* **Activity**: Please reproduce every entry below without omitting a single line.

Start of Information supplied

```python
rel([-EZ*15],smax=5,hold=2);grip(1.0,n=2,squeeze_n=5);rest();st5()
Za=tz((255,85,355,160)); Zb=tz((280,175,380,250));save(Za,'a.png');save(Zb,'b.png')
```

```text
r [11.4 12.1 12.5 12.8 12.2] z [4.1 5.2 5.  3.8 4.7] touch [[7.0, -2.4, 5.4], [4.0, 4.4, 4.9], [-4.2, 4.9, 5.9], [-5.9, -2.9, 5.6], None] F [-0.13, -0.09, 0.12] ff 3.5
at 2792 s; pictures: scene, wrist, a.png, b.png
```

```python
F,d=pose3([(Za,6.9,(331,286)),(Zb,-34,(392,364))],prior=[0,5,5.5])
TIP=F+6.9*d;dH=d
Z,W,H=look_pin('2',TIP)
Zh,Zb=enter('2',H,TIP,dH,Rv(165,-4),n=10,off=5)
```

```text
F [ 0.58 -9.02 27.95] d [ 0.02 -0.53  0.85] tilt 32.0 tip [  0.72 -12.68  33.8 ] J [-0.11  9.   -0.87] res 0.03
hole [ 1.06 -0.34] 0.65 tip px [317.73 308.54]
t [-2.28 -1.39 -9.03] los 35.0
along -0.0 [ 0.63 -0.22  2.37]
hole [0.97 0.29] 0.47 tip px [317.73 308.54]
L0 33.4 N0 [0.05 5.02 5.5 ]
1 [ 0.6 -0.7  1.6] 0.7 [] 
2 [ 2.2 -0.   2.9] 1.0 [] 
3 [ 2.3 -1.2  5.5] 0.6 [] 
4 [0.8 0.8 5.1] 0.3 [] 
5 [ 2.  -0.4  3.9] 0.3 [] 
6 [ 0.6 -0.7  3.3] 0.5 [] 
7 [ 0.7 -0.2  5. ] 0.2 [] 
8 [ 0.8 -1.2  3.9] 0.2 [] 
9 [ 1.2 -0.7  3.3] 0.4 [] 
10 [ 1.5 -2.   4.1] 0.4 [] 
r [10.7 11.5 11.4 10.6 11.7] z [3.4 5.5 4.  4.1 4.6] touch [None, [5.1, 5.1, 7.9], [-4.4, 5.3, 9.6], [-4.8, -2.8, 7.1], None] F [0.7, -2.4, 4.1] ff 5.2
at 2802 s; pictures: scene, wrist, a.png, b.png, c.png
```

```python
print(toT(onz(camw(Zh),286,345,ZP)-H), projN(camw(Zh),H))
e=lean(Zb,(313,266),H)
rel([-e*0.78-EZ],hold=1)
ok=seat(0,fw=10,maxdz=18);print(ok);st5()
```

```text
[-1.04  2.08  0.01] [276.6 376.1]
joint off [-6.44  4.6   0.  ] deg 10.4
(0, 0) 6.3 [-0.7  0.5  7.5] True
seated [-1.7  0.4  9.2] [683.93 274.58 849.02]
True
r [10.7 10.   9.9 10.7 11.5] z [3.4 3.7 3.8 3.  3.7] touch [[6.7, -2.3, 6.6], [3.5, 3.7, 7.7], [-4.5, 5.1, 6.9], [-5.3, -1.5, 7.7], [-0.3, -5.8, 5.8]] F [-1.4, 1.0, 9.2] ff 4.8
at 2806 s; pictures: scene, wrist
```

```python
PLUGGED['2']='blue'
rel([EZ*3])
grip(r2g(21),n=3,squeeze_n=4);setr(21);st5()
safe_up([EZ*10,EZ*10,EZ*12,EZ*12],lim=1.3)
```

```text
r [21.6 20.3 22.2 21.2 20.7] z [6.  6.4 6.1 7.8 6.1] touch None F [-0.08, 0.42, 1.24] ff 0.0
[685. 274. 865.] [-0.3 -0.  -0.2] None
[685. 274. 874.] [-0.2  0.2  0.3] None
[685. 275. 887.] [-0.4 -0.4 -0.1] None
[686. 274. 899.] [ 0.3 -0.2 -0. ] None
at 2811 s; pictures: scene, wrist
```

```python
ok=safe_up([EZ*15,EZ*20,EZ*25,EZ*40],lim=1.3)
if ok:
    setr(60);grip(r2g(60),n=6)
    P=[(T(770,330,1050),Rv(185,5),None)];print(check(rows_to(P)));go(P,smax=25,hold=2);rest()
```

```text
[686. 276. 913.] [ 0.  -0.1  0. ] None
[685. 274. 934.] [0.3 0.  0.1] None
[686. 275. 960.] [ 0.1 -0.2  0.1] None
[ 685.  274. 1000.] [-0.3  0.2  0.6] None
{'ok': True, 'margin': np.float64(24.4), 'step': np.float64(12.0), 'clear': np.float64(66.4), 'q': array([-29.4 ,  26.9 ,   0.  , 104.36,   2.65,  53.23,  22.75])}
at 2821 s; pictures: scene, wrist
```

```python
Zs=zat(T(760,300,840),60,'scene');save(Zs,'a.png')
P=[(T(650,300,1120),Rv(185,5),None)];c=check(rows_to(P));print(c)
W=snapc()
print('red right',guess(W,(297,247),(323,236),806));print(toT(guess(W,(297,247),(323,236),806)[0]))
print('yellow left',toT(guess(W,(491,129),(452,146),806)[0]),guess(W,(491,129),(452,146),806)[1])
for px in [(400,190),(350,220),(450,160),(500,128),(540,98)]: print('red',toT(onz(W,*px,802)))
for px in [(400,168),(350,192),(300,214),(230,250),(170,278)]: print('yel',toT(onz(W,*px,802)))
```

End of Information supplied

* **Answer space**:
```python
rel([-EZ*15],smax=5,hold=2);grip(1.0,n=2,squeeze_n=5);rest();st5()
Za=tz((255,85,355,160)); Zb=tz((280,175,380,250));save(Za,'a.png');save(Zb,'b.png')
```

```text
r [11.4 12.1 12.5 12.8 12.2] z [4.1 5.2 5.  3.8 4.7] touch [[7.0, -2.4, 5.4], [4.0, 4.4, 4.9], [-4.2, 4.9, 5.9], [-5.9, -2.9, 5.6], None] F [-0.13, -0.09, 0.12] ff 3.5
at 2792 s; pictures: scene, wrist, a.png, b.png
```

```python
F,d=pose3([(Za,6.9,(331,286)),(Zb,-34,(392,364))],prior=[0,5,5.5])
TIP=F+6.9*d;dH=d
Z,W,H=look_pin('2',TIP)
Zh,Zb=enter('2',H,TIP,dH,Rv(165,-4),n=10,off=5)
```

```text
F [ 0.58 -9.02 27.95] d [ 0.02 -0.53  0.85] tilt 32.0 tip [  0.72 -12.68  33.8 ] J [-0.11  9.   -0.87] res 0.03
hole [ 1.06 -0.34] 0.65 tip px [317.73 308.54]
t [-2.28 -1.39 -9.03] los 35.0
along -0.0 [ 0.63 -0.22  2.37]
hole [0.97 0.29] 0.47 tip px [317.73 308.54]
L0 33.4 N0 [0.05 5.02 5.5 ]
1 [ 0.6 -0.7  1.6] 0.7 [] 
2 [ 2.2 -0.   2.9] 1.0 [] 
3 [ 2.3 -1.2  5.5] 0.6 [] 
4 [0.8 0.8 5.1] 0.3 [] 
5 [ 2.  -0.4  3.9] 0.3 [] 
6 [ 0.6 -0.7  3.3] 0.5 [] 
7 [ 0.7 -0.2  5. ] 0.2 [] 
8 [ 0.8 -1.2  3.9] 0.2 [] 
9 [ 1.2 -0.7  3.3] 0.4 [] 
10 [ 1.5 -2.   4.1] 0.4 [] 
r [10.7 11.5 11.4 10.6 11.7] z [3.4 5.5 4.  4.1 4.6] touch [None, [5.1, 5.1, 7.9], [-4.4, 5.3, 9.6], [-4.8, -2.8, 7.1], None] F [0.7, -2.4, 4.1] ff 5.2
at 2802 s; pictures: scene, wrist, a.png, b.png, c.png
```

```python
print(toT(onz(camw(Zh),286,345,ZP)-H), projN(camw(Zh),H))
e=lean(Zb,(313,266),H)
rel([-e*0.78-EZ],hold=1)
ok=seat(0,fw=10,maxdz=18);print(ok);st5()
```

```text
[-1.04  2.08  0.01] [276.6 376.1]
joint off [-6.44  4.6   0.  ] deg 10.4
(0, 0) 6.3 [-0.7  0.5  7.5] True
seated [-1.7  0.4  9.2] [683.93 274.58 849.02]
True
r [10.7 10.   9.9 10.7 11.5] z [3.4 3.7 3.8 3.  3.7] touch [[6.7, -2.3, 6.6], [3.5, 3.7, 7.7], [-4.5, 5.1, 6.9], [-5.3, -1.5, 7.7], [-0.3, -5.8, 5.8]] F [-1.4, 1.0, 9.2] ff 4.8
at 2806 s; pictures: scene, wrist
```

```python
PLUGGED['2']='blue'
rel([EZ*3])
grip(r2g(21),n=3,squeeze_n=4);setr(21);st5()
safe_up([EZ*10,EZ*10,EZ*12,EZ*12],lim=1.3)
```

```text
r [21.6 20.3 22.2 21.2 20.7] z [6.  6.4 6.1 7.8 6.1] touch None F [-0.08, 0.42, 1.24] ff 0.0
[685. 274. 865.] [-0.3 -0.  -0.2] None
[685. 274. 874.] [-0.2  0.2  0.3] None
[685. 275. 887.] [-0.4 -0.4 -0.1] None
[686. 274. 899.] [ 0.3 -0.2 -0. ] None
at 2811 s; pictures: scene, wrist
```

```python
ok=safe_up([EZ*15,EZ*20,EZ*25,EZ*40],lim=1.3)
if ok:
    setr(60);grip(r2g(60),n=6)
    P=[(T(770,330,1050),Rv(185,5),None)];print(check(rows_to(P)));go(P,smax=25,hold=2);rest()
```

```text
[686. 276. 913.] [ 0.  -0.1  0. ] None
[685. 274. 934.] [0.3 0.  0.1] None
[686. 275. 960.] [ 0.1 -0.2  0.1] None
[ 685.  274. 1000.] [-0.3  0.2  0.6] None
{'ok': True, 'margin': np.float64(24.4), 'step': np.float64(12.0), 'clear': np.float64(66.4), 'q': array([-29.4 ,  26.9 ,   0.  , 104.36,   2.65,  53.23,  22.75])}
at 2821 s; pictures: scene, wrist
```

```python
Zs=zat(T(760,300,840),60,'scene');save(Zs,'a.png')
P=[(T(650,300,1120),Rv(185,5),None)];c=check(rows_to(P));print(c)
W=snapc()
print('red right',guess(W,(297,247),(323,236),806));print(toT(guess(W,(297,247),(323,236),806)[0]))
print('yellow left',toT(guess(W,(491,129),(452,146),806)[0]),guess(W,(491,129),(452,146),806)[1])
for px in [(400,190),(350,220),(450,160),(500,128),(540,98)]: print('red',toT(onz(W,*px,802)))
for px in [(400,168),(350,192),(300,214),(230,250),(170,278)]: print('yel',toT(onz(W,*px,802)))
```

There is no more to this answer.